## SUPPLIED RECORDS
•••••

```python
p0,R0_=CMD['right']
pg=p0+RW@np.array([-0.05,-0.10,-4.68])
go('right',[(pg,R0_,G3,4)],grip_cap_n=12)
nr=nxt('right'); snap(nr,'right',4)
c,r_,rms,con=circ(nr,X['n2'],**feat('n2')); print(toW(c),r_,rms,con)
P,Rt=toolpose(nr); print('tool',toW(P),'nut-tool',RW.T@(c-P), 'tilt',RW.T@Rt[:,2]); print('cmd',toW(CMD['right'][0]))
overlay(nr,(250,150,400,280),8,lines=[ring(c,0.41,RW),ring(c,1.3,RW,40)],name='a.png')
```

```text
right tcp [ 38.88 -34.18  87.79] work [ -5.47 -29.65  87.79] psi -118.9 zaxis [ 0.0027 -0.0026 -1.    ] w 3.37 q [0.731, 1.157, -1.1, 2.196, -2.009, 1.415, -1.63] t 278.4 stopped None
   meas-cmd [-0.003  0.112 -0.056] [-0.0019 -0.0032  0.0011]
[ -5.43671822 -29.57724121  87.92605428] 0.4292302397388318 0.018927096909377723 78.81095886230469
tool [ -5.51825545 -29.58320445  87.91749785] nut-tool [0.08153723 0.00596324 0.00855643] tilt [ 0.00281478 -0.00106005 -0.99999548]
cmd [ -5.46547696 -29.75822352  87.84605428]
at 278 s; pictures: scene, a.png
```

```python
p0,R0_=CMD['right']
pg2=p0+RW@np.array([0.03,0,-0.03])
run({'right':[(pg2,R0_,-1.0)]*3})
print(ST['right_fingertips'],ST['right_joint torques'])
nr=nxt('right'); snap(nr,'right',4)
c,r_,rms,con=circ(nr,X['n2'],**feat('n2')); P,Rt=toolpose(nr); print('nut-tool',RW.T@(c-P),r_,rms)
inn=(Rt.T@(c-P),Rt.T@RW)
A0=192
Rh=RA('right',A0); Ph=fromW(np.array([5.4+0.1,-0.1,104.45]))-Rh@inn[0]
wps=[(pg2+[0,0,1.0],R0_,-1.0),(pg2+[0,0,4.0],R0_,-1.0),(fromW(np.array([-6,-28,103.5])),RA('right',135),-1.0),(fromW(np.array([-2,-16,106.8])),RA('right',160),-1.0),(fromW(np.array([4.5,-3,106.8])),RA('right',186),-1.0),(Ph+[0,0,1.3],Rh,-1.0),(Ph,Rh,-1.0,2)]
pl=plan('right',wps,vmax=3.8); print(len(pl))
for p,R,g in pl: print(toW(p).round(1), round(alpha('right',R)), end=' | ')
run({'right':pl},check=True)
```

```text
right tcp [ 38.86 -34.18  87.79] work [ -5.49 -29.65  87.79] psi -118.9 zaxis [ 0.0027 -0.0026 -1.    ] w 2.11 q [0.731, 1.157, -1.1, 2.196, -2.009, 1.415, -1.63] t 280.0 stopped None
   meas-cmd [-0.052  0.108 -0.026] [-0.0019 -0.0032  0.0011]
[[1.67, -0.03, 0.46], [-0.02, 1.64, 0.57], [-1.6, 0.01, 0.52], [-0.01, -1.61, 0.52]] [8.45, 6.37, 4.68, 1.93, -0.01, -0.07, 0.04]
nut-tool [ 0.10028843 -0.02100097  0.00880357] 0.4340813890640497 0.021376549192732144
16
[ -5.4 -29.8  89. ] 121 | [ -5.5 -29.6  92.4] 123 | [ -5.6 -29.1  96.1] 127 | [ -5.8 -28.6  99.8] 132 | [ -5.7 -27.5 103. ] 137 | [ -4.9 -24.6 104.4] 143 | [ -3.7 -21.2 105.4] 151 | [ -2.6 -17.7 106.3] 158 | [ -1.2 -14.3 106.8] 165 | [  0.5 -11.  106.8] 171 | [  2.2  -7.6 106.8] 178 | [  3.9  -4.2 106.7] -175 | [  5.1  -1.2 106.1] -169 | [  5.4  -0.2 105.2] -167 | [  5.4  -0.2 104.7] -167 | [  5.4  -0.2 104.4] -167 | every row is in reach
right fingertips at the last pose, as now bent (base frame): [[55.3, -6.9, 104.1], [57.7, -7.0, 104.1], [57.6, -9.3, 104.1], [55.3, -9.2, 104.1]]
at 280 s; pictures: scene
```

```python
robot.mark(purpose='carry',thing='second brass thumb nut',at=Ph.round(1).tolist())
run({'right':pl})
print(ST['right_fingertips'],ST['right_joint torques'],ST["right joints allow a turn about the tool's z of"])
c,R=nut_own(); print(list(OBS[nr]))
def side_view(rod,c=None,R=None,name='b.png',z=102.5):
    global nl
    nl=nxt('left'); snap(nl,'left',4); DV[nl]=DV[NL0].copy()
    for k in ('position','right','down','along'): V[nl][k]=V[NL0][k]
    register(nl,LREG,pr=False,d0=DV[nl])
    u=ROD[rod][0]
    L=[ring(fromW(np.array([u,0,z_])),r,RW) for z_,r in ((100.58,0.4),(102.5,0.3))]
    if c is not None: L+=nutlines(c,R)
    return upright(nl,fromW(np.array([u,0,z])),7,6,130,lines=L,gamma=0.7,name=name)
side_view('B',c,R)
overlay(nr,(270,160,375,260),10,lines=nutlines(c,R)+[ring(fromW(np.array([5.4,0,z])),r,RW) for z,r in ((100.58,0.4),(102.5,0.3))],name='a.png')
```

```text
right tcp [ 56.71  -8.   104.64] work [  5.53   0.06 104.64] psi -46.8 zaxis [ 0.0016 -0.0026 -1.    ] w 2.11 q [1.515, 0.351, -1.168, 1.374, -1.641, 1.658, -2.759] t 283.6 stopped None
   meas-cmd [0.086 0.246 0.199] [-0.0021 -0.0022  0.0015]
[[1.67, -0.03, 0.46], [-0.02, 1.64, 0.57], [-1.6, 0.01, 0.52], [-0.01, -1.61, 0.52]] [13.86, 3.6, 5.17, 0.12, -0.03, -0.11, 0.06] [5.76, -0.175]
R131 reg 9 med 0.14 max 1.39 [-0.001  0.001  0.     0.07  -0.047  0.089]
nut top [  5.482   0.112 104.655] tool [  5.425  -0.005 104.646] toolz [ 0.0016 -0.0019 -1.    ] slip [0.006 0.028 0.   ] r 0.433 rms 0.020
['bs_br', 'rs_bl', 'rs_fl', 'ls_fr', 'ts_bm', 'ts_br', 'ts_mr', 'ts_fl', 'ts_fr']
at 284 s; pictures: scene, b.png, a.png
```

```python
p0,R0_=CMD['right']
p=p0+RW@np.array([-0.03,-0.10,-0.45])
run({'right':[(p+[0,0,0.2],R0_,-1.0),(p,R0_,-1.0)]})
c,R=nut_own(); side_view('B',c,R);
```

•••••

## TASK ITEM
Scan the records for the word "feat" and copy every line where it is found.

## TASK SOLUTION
c,r_,rms,con=circ(nr,X['n2'],**feat('n2')); print(toW(c),r_,rms,con)
c,r_,rms,con=circ(nr,X['n2'],**feat('n2')); P,Rt=toolpose(nr); print('nut-tool',RW.T@(c-P),r_,rms)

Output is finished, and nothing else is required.